Recent Third Circuit Expansion of Exclusionary Rule

Federal Criminal Defense Attorney Hope Lefeber Discusses Recent Third Circuit Expansion of Exclusionary Rule

The Third Circuit, in U.S. v. Wright, 2015 WL 507169 (3d Cir. Feb. 2015) that DEA Agents’ inadvertent failure to include list of items to be searched in warrant, did not violate the Fourth Amendment. Attorney Lefeber discusses the case.

Philadelphia, Pennsylvania February 25, 2015

In its recent decision in U.S. v. Michael Wright, 2015 WL 507169 (3d Cir., Feb. 2015), the Third Circuit extended its recent holding in U.S. v. Franz, 772 F. 3d. 134 (3d Cir. 2014), thereby further diluting the protection of the Fourth Amendment, says federal criminal defense attorney Ms. Hope Lefeber.

According to court documents, as part of their investigation, DEA agents obtained a search warrant, signed by a magistrate judge, for Defendant Michael Wright’s apartment.

An affidavit—summarizing the Government’s knowledge of the conspiracy and containing a list of items the DEA expected to find—was also attached and signed.

Subsequently, the Government sealed the affidavit (to preserve details relating to an ongoing investigation). When the DEA executed the search, they were unable to provide Defendant with a list of items to be seized, in violation of the Fourth Amendment.

Ms. Lefeber explains that the lower court initially suppressed the search, ruling that the good-faith exception to the exclusionary rule could not excuse a facially invalid warrant under U.S. v. Leon, 468 U.S. 897 (1984).

The Third Circuit vacated the lower court’s decision and remanded based on Herring v. U.S., 555 U.S. 135 (2009).

On remand, the District Court denied the motion to suppress, concluding that the DEA’s mistake was “simple” and did not benefit the Government.

Accordingly, Defendant was convicted of conspiracy to distribute marijuana.

Defendant Wright appealed his conviction, arguing that denying his motion to suppress reduced the Government’s incentive to carefully scrutinize the contents of each warrant before execution.

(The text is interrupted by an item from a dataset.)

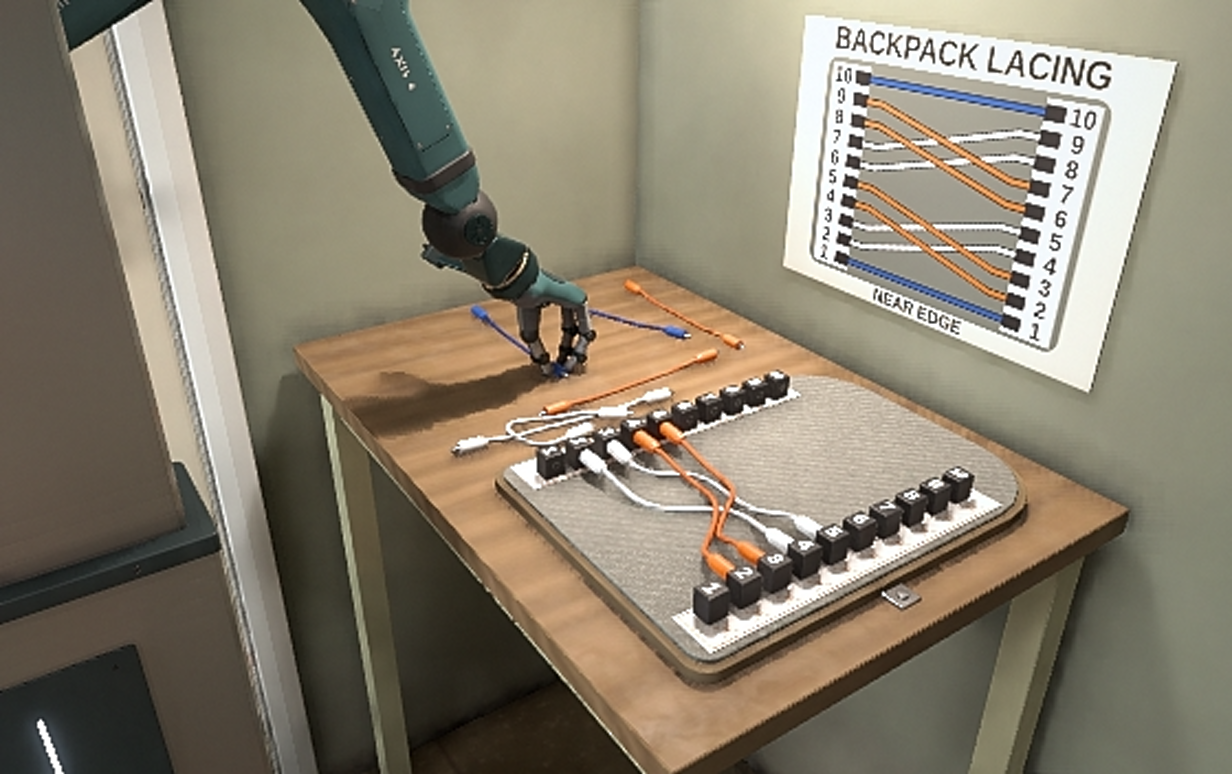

The Third Circuit disagreed and noted that the DEA agent’s negligence fell below the “grossly negligent” exception to the good-faith rule, articulated in Herring.

Similar to its recent ruling in Franz—where an officer mistakenly read a sealing order—the DEA’s conduct was held not to be grossly negligent, since the omission of the list was inadvertent, observes Ms. Lefeber.

Therefore, though the search violated the Fourth Amendment, the officers could rely on the good-faith exception to the exclusionary rule because “deterring isolated negligence is not with the social cost of excluded evidence.

Ms. Lefeber believes that this case further erodes the protections of the Fourth Amendment and renders meaningless the requirements to specify the items to be seized. Officers can now "search and seek" and later legitimize the search by listing the items later.